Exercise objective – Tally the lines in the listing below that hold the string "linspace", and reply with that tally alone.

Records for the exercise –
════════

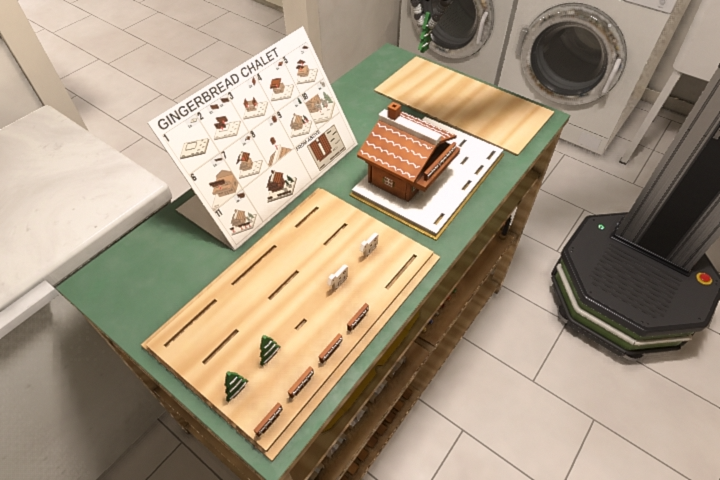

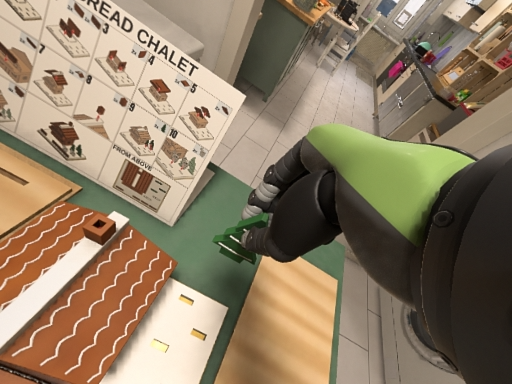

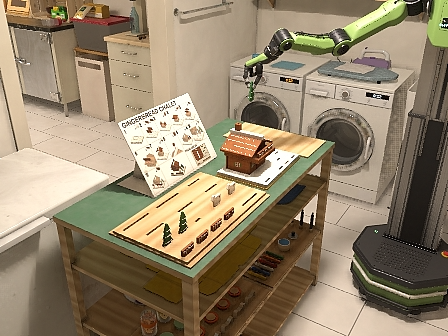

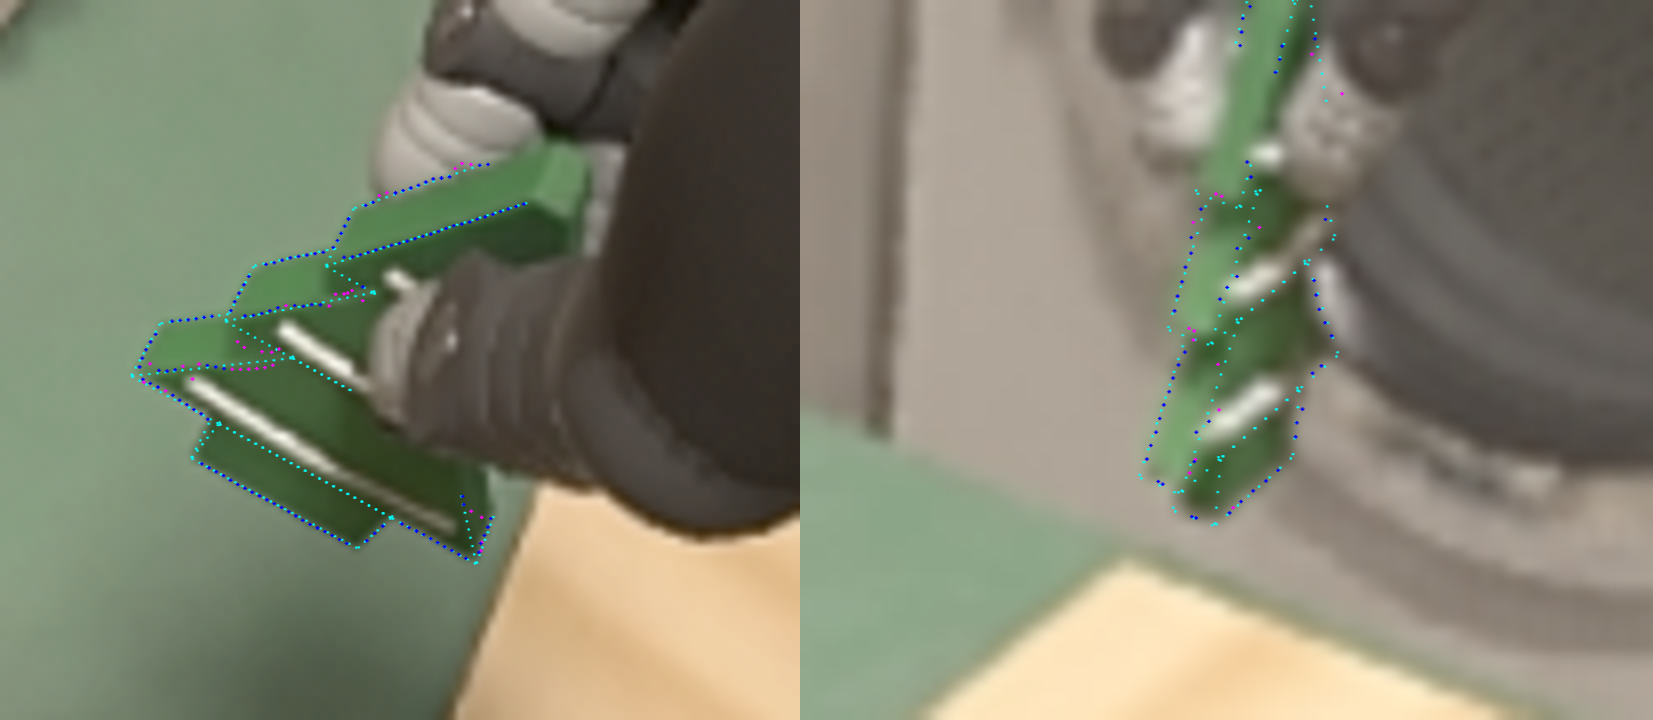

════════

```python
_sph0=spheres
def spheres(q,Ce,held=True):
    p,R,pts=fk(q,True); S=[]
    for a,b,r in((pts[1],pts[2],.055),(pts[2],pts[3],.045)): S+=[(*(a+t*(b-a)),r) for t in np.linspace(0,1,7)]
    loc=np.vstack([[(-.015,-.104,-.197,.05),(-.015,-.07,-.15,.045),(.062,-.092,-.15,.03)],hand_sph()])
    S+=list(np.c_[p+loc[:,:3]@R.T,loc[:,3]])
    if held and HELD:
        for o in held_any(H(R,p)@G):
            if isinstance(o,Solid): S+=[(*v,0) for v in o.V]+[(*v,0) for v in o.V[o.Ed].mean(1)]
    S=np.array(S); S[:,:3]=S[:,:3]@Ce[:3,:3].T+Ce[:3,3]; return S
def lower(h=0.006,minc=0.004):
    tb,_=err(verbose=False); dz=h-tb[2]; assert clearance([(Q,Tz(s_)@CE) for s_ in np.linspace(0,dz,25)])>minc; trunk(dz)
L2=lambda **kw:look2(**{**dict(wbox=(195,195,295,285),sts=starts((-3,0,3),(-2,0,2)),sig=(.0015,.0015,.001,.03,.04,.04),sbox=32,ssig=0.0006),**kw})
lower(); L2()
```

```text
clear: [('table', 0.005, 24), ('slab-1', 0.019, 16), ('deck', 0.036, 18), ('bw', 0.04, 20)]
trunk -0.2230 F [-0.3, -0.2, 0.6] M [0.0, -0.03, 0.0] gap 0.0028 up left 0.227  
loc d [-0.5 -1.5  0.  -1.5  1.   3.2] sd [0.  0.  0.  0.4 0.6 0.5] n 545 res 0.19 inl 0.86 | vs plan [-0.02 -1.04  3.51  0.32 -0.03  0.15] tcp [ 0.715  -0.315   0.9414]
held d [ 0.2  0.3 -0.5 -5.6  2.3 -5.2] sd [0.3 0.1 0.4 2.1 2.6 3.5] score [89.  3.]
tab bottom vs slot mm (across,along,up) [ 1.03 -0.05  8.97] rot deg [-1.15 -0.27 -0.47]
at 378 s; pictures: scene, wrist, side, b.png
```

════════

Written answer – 2